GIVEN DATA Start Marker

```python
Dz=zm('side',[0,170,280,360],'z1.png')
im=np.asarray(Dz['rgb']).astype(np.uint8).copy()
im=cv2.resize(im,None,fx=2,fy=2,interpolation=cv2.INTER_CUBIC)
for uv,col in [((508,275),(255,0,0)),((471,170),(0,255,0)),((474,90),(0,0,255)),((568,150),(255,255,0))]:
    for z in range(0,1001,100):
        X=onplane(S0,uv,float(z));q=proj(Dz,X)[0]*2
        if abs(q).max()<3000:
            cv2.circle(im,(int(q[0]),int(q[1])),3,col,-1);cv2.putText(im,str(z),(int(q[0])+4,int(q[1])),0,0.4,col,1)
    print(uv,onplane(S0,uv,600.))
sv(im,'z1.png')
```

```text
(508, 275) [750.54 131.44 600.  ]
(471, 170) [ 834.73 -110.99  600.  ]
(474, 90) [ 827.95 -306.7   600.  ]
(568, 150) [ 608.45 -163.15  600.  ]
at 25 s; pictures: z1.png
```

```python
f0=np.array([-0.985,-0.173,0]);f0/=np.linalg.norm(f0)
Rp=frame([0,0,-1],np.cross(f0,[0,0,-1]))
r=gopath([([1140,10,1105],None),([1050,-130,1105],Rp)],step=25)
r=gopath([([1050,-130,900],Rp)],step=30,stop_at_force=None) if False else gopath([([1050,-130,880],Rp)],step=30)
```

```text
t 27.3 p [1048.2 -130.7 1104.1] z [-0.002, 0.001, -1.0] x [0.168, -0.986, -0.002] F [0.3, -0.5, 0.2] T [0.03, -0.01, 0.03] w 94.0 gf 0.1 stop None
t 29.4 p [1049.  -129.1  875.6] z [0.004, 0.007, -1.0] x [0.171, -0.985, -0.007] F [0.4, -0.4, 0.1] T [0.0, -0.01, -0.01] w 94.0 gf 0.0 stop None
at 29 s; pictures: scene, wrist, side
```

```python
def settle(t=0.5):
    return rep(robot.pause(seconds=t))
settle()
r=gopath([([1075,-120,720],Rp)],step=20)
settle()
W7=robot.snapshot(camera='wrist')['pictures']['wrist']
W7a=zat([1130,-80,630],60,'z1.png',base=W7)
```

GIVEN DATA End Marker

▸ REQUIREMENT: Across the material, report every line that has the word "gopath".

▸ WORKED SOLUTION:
r=gopath([([1140,10,1105],None),([1050,-130,1105],Rp)],step=25)
r=gopath([([1050,-130,900],Rp)],step=30,stop_at_force=None) if False else gopath([([1050,-130,880],Rp)],step=30)
r=gopath([([1075,-120,720],Rp)],step=20)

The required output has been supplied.